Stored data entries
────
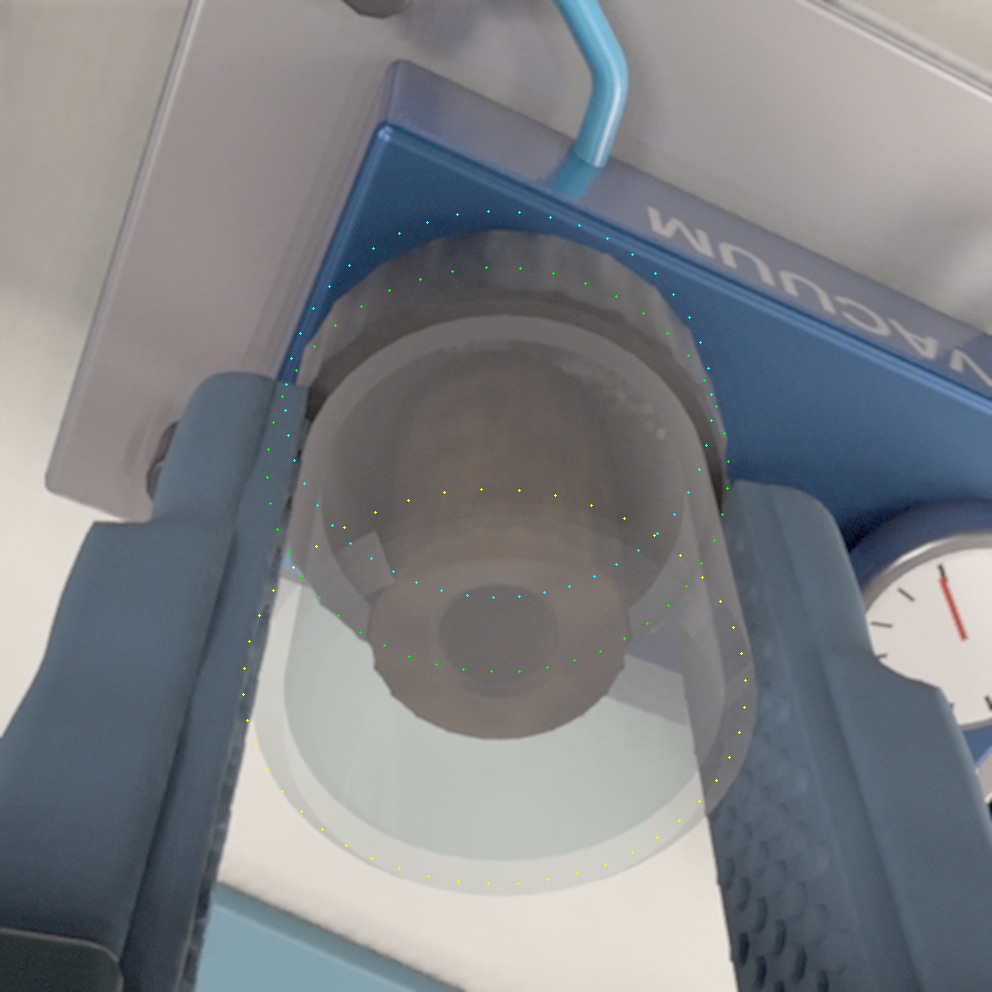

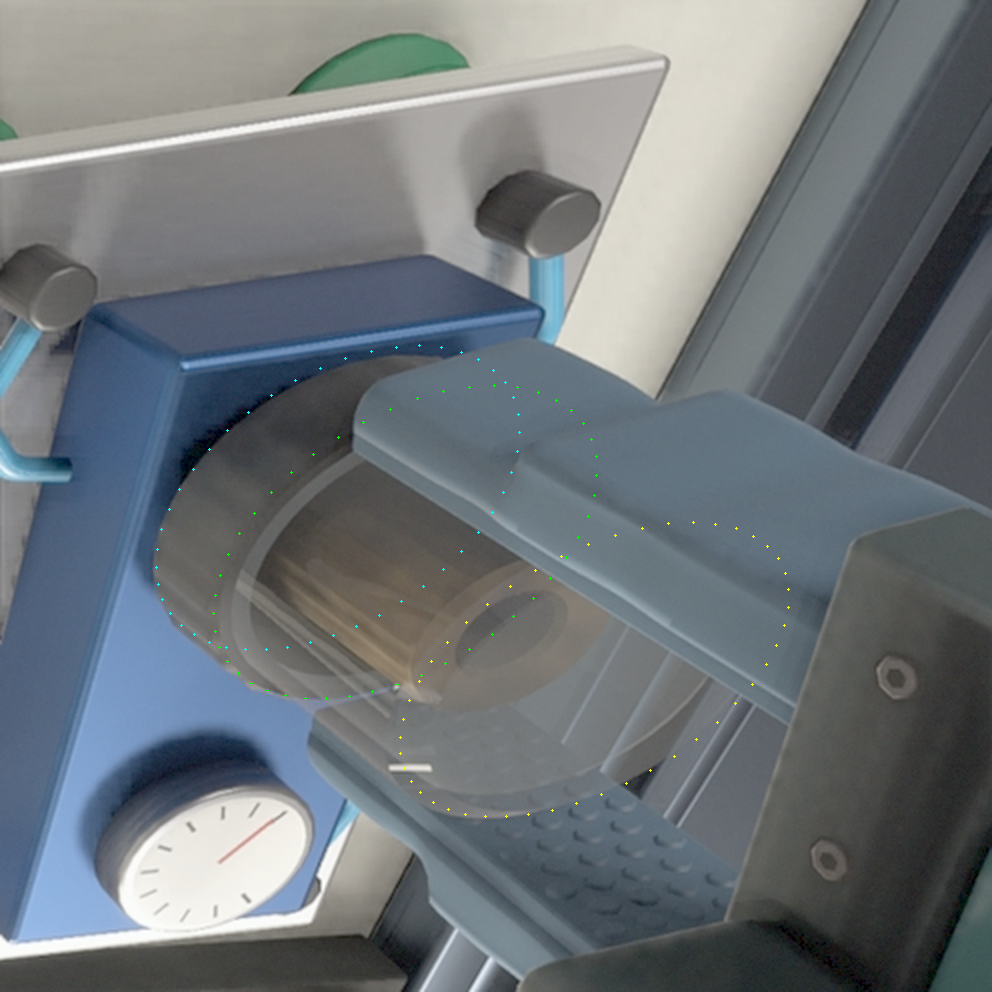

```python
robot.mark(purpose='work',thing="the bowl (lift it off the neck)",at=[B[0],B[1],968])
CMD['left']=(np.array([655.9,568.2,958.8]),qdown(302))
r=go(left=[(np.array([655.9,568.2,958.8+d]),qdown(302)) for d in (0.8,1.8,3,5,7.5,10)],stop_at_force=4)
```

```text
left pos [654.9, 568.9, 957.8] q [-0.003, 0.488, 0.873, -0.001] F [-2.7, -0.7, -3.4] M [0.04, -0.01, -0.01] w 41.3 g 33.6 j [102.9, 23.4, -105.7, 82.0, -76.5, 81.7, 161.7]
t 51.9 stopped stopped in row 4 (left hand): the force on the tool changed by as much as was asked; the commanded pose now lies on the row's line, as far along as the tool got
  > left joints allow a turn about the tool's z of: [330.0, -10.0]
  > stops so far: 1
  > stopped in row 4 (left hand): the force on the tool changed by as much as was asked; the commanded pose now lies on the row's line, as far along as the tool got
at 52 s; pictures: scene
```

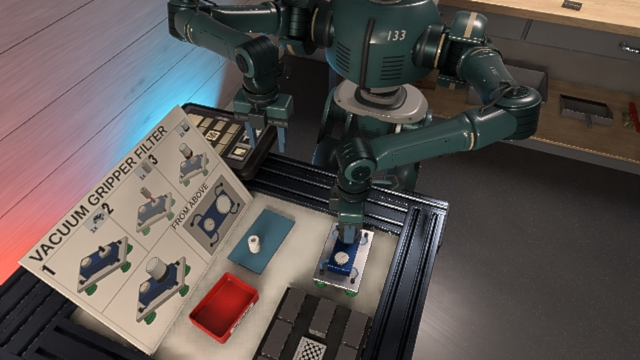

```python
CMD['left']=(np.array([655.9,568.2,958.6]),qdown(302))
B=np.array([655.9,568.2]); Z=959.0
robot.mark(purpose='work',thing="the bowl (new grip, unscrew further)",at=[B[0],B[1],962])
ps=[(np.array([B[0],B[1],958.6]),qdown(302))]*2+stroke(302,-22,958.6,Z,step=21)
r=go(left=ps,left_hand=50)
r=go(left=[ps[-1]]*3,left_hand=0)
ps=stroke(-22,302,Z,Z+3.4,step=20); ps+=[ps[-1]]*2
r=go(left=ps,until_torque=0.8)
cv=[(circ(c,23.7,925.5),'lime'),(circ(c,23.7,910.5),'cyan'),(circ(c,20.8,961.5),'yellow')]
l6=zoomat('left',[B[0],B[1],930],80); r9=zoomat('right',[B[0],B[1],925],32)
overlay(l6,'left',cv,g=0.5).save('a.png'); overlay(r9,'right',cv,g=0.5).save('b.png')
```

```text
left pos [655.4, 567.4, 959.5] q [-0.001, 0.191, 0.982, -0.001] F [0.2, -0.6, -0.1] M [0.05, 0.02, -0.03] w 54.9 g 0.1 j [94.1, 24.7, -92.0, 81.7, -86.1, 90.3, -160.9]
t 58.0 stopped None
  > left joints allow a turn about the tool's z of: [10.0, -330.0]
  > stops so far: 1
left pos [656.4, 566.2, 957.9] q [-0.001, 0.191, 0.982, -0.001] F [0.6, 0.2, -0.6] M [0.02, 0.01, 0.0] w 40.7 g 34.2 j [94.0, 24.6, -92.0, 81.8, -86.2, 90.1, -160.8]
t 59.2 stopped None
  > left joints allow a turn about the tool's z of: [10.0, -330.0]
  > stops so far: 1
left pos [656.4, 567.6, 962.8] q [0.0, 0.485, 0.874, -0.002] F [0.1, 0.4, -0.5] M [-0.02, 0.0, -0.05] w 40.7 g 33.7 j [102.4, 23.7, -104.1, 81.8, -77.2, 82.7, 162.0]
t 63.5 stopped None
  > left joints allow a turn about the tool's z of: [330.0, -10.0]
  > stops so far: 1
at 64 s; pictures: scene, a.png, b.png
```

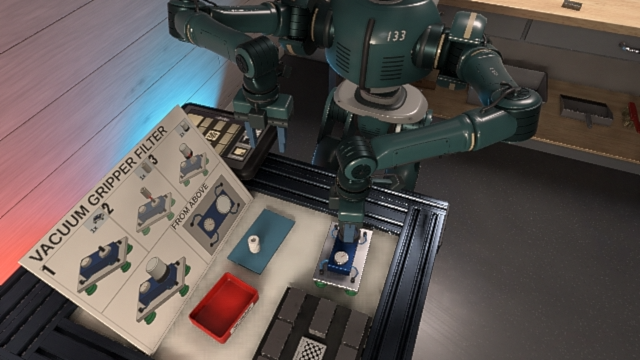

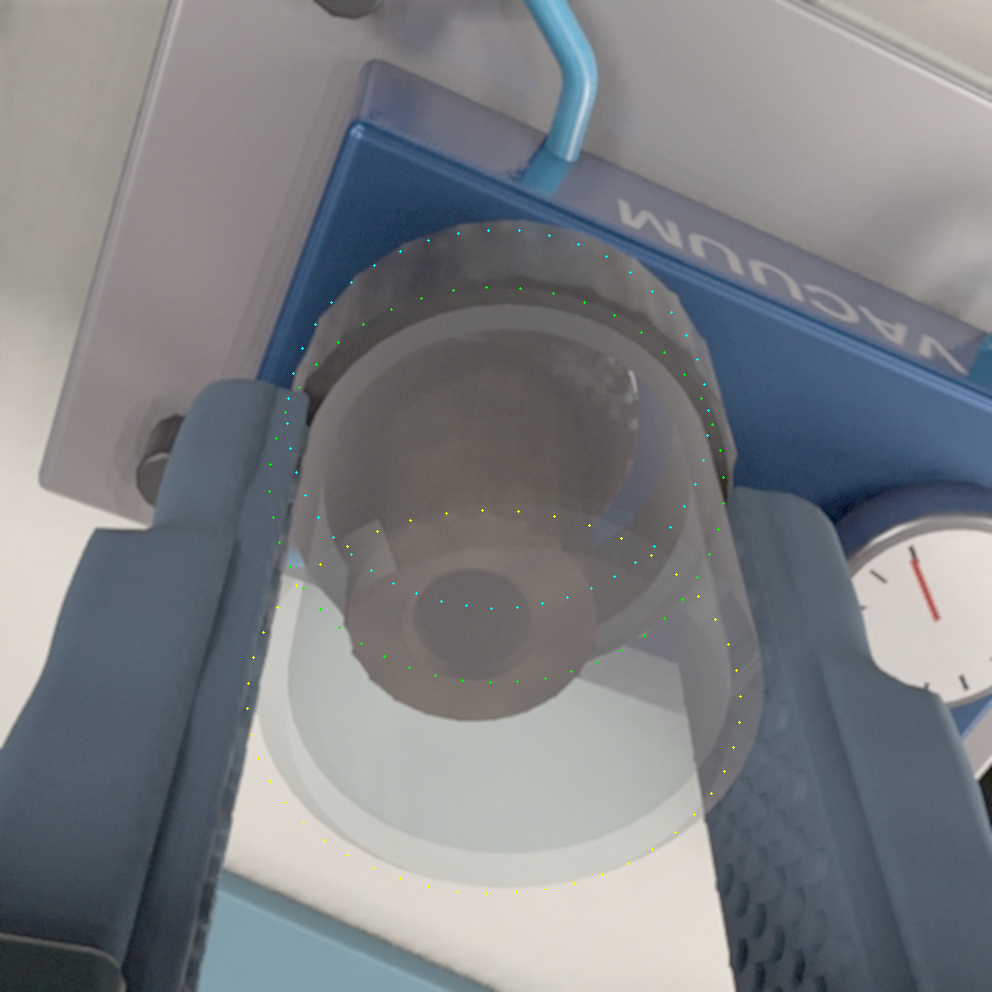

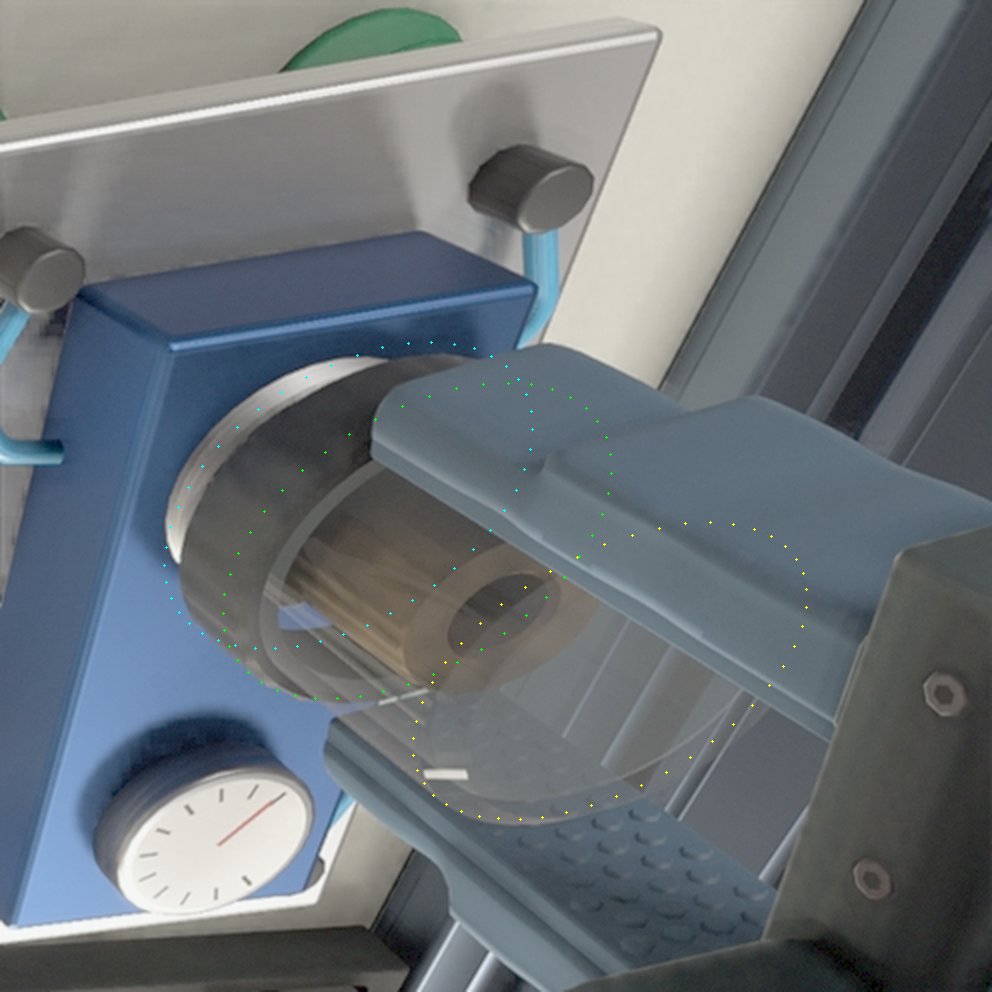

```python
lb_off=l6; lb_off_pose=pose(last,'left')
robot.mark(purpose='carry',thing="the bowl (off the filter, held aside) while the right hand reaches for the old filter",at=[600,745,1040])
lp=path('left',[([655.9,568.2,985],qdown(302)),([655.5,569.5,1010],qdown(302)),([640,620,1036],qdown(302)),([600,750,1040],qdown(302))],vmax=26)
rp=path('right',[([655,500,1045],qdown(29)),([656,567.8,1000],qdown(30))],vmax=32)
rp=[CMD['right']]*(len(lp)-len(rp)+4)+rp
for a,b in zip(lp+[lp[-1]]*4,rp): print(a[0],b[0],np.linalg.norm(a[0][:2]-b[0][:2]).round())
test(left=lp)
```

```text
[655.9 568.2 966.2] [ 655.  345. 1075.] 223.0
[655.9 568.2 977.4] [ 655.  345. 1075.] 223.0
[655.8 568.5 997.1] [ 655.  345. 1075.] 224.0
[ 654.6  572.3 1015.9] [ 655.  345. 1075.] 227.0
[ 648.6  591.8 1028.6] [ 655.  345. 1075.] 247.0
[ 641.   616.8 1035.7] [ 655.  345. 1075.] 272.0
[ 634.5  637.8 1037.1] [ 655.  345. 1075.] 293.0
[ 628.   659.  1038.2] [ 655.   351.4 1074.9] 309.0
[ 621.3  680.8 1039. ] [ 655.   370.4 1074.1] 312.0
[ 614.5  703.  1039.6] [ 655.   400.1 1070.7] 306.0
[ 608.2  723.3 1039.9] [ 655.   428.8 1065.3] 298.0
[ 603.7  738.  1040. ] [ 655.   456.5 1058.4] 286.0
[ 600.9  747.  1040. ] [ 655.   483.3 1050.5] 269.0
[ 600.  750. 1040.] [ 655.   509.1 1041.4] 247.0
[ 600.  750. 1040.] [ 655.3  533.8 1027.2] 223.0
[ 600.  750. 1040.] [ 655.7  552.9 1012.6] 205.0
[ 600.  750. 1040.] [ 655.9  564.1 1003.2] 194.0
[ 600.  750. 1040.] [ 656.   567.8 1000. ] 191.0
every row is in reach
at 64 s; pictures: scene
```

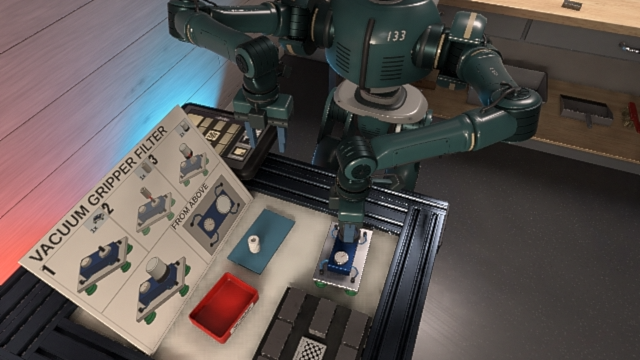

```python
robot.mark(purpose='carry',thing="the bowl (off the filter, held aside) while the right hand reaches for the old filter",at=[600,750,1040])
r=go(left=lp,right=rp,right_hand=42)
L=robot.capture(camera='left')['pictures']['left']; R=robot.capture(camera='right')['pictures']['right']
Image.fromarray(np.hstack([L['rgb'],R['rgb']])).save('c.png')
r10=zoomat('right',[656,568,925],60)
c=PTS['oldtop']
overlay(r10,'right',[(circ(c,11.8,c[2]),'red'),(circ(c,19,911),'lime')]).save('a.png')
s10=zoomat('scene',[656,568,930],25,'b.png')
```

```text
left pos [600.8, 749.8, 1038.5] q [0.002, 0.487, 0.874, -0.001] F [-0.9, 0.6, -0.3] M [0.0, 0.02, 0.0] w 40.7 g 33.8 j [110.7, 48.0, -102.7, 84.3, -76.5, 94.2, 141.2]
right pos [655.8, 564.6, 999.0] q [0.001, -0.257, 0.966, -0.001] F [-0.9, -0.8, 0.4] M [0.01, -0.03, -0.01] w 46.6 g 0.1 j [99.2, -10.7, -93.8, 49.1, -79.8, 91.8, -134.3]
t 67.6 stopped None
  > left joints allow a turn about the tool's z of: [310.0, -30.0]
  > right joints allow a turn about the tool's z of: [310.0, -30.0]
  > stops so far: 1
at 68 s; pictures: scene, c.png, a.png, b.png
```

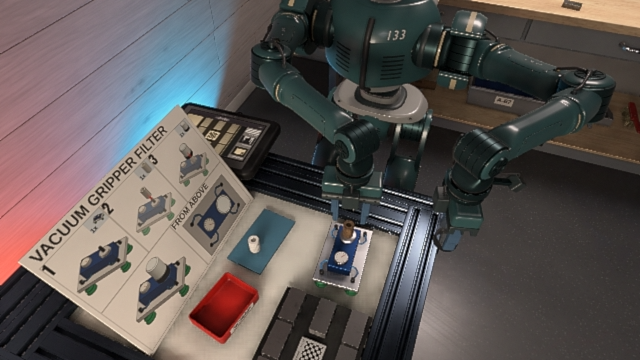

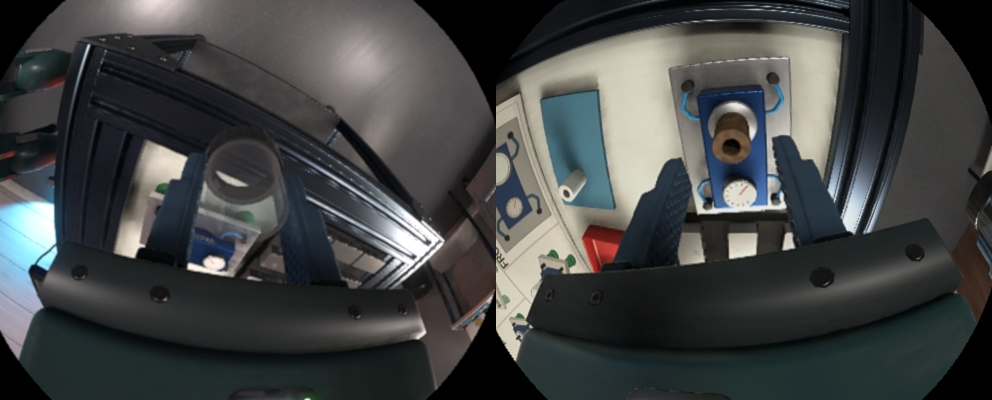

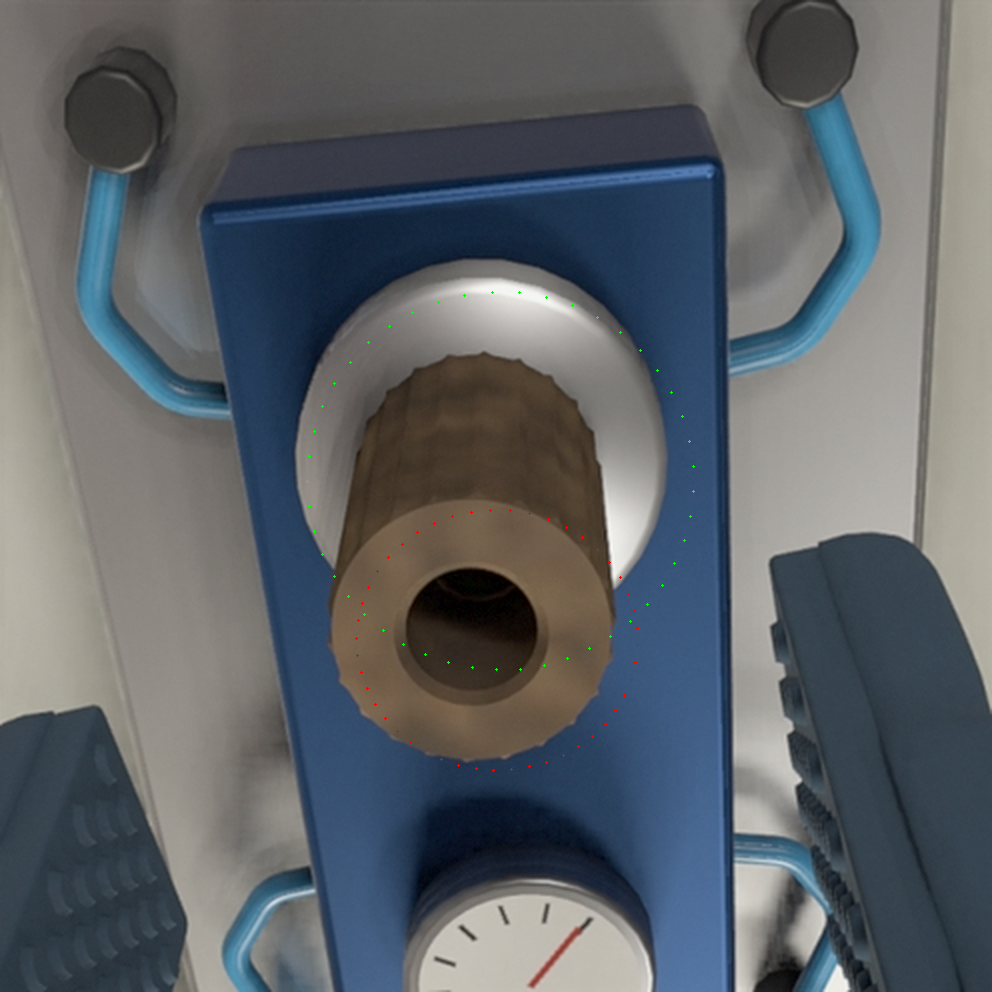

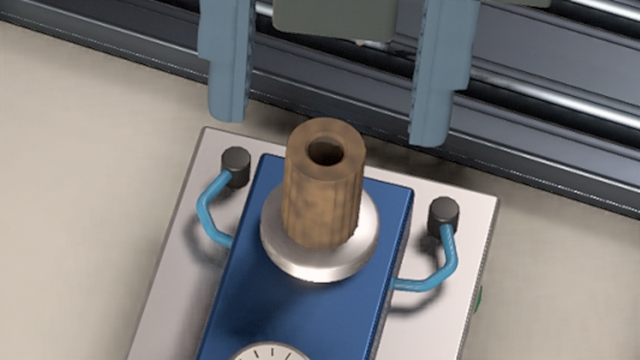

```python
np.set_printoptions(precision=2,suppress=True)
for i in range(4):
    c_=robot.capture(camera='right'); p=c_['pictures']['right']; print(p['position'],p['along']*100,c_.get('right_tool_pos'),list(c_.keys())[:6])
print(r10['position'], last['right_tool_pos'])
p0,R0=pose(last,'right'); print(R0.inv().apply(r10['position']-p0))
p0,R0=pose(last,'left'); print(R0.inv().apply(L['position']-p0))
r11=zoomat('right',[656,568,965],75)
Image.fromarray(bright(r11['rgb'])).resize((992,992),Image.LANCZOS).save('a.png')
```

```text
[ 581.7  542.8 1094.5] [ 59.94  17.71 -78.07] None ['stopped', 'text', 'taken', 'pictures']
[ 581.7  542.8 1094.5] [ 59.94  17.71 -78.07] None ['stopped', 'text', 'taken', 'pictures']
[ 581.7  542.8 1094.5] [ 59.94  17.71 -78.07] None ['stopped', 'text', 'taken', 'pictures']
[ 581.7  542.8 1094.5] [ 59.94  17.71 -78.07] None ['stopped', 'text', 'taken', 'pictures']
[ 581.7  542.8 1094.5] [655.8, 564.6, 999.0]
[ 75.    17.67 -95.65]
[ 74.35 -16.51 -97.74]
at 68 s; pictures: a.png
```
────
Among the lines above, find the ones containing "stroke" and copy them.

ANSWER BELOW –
ps=[(np.array([B[0],B[1],958.6]),qdown(302))]*2+stroke(302,-22,958.6,Z,step=21)
ps=stroke(-22,302,Z,Z+3.4,step=20); ps+=[ps[-1]]*2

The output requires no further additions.